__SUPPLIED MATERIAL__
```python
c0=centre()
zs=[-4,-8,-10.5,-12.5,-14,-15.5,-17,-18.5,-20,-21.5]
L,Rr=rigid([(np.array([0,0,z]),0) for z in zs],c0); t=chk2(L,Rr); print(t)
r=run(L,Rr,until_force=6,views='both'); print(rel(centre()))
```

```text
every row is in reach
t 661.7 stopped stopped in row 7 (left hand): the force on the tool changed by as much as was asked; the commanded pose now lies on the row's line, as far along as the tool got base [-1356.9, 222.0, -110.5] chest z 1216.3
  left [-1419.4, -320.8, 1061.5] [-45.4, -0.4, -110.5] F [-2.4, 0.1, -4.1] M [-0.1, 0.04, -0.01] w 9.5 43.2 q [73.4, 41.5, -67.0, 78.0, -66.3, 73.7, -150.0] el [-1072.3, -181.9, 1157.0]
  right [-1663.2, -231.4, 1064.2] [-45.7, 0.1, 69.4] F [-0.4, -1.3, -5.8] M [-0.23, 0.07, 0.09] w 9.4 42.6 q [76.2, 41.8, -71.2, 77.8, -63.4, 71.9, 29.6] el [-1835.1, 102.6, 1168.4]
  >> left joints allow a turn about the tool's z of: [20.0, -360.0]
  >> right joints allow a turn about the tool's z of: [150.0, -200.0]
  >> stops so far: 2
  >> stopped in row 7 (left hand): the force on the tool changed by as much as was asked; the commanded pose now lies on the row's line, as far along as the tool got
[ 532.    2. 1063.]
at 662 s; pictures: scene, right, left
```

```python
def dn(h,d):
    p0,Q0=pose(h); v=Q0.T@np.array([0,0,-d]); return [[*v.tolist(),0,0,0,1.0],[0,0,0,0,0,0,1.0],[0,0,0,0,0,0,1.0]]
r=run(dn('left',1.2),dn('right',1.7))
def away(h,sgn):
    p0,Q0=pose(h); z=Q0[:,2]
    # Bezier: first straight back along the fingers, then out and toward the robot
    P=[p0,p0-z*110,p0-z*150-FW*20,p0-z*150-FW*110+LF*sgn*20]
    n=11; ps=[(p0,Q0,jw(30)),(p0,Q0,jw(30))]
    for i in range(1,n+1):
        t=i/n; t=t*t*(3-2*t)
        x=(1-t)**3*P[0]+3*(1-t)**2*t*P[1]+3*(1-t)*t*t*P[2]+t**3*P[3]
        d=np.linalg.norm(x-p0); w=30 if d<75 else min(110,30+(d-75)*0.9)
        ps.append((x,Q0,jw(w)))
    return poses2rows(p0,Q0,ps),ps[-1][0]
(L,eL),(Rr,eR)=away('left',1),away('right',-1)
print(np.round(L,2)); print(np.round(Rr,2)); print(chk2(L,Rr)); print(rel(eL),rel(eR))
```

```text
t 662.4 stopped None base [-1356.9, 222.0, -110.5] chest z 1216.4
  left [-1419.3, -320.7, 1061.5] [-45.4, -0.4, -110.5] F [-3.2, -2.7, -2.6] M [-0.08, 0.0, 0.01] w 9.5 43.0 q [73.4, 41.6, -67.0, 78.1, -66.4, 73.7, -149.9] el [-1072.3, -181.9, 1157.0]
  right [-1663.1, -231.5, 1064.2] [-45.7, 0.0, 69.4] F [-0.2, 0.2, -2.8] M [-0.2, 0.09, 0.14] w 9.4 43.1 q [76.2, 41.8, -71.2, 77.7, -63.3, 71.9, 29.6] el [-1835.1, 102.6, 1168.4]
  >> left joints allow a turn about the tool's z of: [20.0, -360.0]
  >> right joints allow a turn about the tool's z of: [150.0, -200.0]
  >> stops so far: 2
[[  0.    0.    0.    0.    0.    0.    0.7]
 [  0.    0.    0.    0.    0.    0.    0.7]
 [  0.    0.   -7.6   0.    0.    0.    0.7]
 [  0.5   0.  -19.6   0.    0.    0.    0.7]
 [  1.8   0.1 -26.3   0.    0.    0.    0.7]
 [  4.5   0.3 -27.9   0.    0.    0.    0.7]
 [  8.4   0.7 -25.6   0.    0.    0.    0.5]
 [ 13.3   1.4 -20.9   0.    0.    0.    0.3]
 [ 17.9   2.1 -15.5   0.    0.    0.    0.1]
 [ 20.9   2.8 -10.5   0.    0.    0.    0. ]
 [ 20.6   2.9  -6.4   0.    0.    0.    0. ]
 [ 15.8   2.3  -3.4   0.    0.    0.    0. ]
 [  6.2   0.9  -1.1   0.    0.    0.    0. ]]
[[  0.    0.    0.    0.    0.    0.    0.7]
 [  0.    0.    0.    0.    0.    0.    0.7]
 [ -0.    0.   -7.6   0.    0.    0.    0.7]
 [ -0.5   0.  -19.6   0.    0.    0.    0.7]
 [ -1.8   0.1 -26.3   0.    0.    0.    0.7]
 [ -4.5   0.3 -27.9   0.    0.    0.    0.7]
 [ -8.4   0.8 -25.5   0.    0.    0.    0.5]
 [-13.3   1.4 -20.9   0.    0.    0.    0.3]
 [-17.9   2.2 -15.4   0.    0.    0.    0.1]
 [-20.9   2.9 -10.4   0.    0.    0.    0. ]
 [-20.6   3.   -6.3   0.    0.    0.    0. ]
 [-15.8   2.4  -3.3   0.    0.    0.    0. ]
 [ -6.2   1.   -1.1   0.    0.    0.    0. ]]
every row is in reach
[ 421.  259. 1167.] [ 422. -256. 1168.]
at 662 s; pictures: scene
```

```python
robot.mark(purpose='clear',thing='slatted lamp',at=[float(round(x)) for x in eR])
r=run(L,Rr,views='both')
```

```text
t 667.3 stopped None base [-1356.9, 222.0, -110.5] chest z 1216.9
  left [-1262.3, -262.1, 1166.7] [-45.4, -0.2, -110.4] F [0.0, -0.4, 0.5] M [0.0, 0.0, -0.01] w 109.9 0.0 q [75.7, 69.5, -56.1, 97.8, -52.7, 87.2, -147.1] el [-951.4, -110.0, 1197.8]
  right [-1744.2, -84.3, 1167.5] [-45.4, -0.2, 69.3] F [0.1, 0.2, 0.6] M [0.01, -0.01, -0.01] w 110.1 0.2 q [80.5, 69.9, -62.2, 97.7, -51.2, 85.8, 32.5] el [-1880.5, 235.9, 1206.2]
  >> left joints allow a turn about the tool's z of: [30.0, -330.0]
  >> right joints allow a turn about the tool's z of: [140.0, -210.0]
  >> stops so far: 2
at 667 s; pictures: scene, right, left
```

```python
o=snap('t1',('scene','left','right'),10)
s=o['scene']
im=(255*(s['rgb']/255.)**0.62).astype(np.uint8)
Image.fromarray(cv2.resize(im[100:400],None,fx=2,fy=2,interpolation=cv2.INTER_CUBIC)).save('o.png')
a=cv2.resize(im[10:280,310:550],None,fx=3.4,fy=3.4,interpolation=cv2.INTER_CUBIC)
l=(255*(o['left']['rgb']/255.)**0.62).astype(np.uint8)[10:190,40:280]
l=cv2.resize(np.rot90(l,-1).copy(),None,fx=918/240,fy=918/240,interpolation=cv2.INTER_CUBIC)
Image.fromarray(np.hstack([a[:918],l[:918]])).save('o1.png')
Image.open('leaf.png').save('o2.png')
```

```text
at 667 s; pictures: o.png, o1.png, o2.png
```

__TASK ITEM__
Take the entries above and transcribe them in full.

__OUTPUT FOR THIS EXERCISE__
```python
c0=centre()
zs=[-4,-8,-10.5,-12.5,-14,-15.5,-17,-18.5,-20,-21.5]
L,Rr=rigid([(np.array([0,0,z]),0) for z in zs],c0); t=chk2(L,Rr); print(t)
r=run(L,Rr,until_force=6,views='both'); print(rel(centre()))
```

```text
every row is in reach
t 661.7 stopped stopped in row 7 (left hand): the force on the tool changed by as much as was asked; the commanded pose now lies on the row's line, as far along as the tool got base [-1356.9, 222.0, -110.5] chest z 1216.3
  left [-1419.4, -320.8, 1061.5] [-45.4, -0.4, -110.5] F [-2.4, 0.1, -4.1] M [-0.1, 0.04, -0.01] w 9.5 43.2 q [73.4, 41.5, -67.0, 78.0, -66.3, 73.7, -150.0] el [-1072.3, -181.9, 1157.0]
  right [-1663.2, -231.4, 1064.2] [-45.7, 0.1, 69.4] F [-0.4, -1.3, -5.8] M [-0.23, 0.07, 0.09] w 9.4 42.6 q [76.2, 41.8, -71.2, 77.8, -63.4, 71.9, 29.6] el [-1835.1, 102.6, 1168.4]
  >> left joints allow a turn about the tool's z of: [20.0, -360.0]
  >> right joints allow a turn about the tool's z of: [150.0, -200.0]
  >> stops so far: 2
  >> stopped in row 7 (left hand): the force on the tool changed by as much as was asked; the commanded pose now lies on the row's line, as far along as the tool got
[ 532.    2. 1063.]
at 662 s; pictures: scene, right, left
```

```python
def dn(h,d):
    p0,Q0=pose(h); v=Q0.T@np.array([0,0,-d]); return [[*v.tolist(),0,0,0,1.0],[0,0,0,0,0,0,1.0],[0,0,0,0,0,0,1.0]]
r=run(dn('left',1.2),dn('right',1.7))
def away(h,sgn):
    p0,Q0=pose(h); z=Q0[:,2]
    # Bezier: first straight back along the fingers, then out and toward the robot
    P=[p0,p0-z*110,p0-z*150-FW*20,p0-z*150-FW*110+LF*sgn*20]
    n=11; ps=[(p0,Q0,jw(30)),(p0,Q0,jw(30))]
    for i in range(1,n+1):
        t=i/n; t=t*t*(3-2*t)
        x=(1-t)**3*P[0]+3*(1-t)**2*t*P[1]+3*(1-t)*t*t*P[2]+t**3*P[3]
        d=np.linalg.norm(x-p0); w=30 if d<75 else min(110,30+(d-75)*0.9)
        ps.append((x,Q0,jw(w)))
    return poses2rows(p0,Q0,ps),ps[-1][0]
(L,eL),(Rr,eR)=away('left',1),away('right',-1)
print(np.round(L,2)); print(np.round(Rr,2)); print(chk2(L,Rr)); print(rel(eL),rel(eR))
```

```text
t 662.4 stopped None base [-1356.9, 222.0, -110.5] chest z 1216.4
  left [-1419.3, -320.7, 1061.5] [-45.4, -0.4, -110.5] F [-3.2, -2.7, -2.6] M [-0.08, 0.0, 0.01] w 9.5 43.0 q [73.4, 41.6, -67.0, 78.1, -66.4, 73.7, -149.9] el [-1072.3, -181.9, 1157.0]
  right [-1663.1, -231.5, 1064.2] [-45.7, 0.0, 69.4] F [-0.2, 0.2, -2.8] M [-0.2, 0.09, 0.14] w 9.4 43.1 q [76.2, 41.8, -71.2, 77.7, -63.3, 71.9, 29.6] el [-1835.1, 102.6, 1168.4]
  >> left joints allow a turn about the tool's z of: [20.0, -360.0]
  >> right joints allow a turn about the tool's z of: [150.0, -200.0]
  >> stops so far: 2
[[  0.    0.    0.    0.    0.    0.    0.7]
 [  0.    0.    0.    0.    0.    0.    0.7]
 [  0.    0.   -7.6   0.    0.    0.    0.7]
 [  0.5   0.  -19.6   0.    0.    0.    0.7]
 [  1.8   0.1 -26.3   0.    0.    0.    0.7]
 [  4.5   0.3 -27.9   0.    0.    0.    0.7]
 [  8.4   0.7 -25.6   0.    0.    0.    0.5]
 [ 13.3   1.4 -20.9   0.    0.    0.    0.3]
 [ 17.9   2.1 -15.5   0.    0.    0.    0.1]
 [ 20.9   2.8 -10.5   0.    0.    0.    0. ]
 [ 20.6   2.9  -6.4   0.    0.    0.    0. ]
 [ 15.8   2.3  -3.4   0.    0.    0.    0. ]
 [  6.2   0.9  -1.1   0.    0.    0.    0. ]]
[[  0.    0.    0.    0.    0.    0.    0.7]
 [  0.    0.    0.    0.    0.    0.    0.7]
 [ -0.    0.   -7.6   0.    0.    0.    0.7]
 [ -0.5   0.  -19.6   0.    0.    0.    0.7]
 [ -1.8   0.1 -26.3   0.    0.    0.    0.7]
 [ -4.5   0.3 -27.9   0.    0.    0.    0.7]
 [ -8.4   0.8 -25.5   0.    0.    0.    0.5]
 [-13.3   1.4 -20.9   0.    0.    0.    0.3]
 [-17.9   2.2 -15.4   0.    0.    0.    0.1]
 [-20.9   2.9 -10.4   0.    0.    0.    0. ]
 [-20.6   3.   -6.3   0.    0.    0.    0. ]
 [-15.8   2.4  -3.3   0.    0.    0.    0. ]
 [ -6.2   1.   -1.1   0.    0.    0.    0. ]]
every row is in reach
[ 421.  259. 1167.] [ 422. -256. 1168.]
at 662 s; pictures: scene
```

```python
robot.mark(purpose='clear',thing='slatted lamp',at=[float(round(x)) for x in eR])
r=run(L,Rr,views='both')
```

```text
t 667.3 stopped None base [-1356.9, 222.0, -110.5] chest z 1216.9
  left [-1262.3, -262.1, 1166.7] [-45.4, -0.2, -110.4] F [0.0, -0.4, 0.5] M [0.0, 0.0, -0.01] w 109.9 0.0 q [75.7, 69.5, -56.1, 97.8, -52.7, 87.2, -147.1] el [-951.4, -110.0, 1197.8]
  right [-1744.2, -84.3, 1167.5] [-45.4, -0.2, 69.3] F [0.1, 0.2, 0.6] M [0.01, -0.01, -0.01] w 110.1 0.2 q [80.5, 69.9, -62.2, 97.7, -51.2, 85.8, 32.5] el [-1880.5, 235.9, 1206.2]
  >> left joints allow a turn about the tool's z of: [30.0, -330.0]
  >> right joints allow a turn about the tool's z of: [140.0, -210.0]
  >> stops so far: 2
at 667 s; pictures: scene, right, left
```

```python
o=snap('t1',('scene','left','right'),10)
s=o['scene']
im=(255*(s['rgb']/255.)**0.62).astype(np.uint8)
Image.fromarray(cv2.resize(im[100:400],None,fx=2,fy=2,interpolation=cv2.INTER_CUBIC)).save('o.png')
a=cv2.resize(im[10:280,310:550],None,fx=3.4,fy=3.4,interpolation=cv2.INTER_CUBIC)
l=(255*(o['left']['rgb']/255.)**0.62).astype(np.uint8)[10:190,40:280]
l=cv2.resize(np.rot90(l,-1).copy(),None,fx=918/240,fy=918/240,interpolation=cv2.INTER_CUBIC)
Image.fromarray(np.hstack([a[:918],l[:918]])).save('o1.png')
Image.open('leaf.png').save('o2.png')
```

```text
at 667 s; pictures: o.png, o1.png, o2.png
```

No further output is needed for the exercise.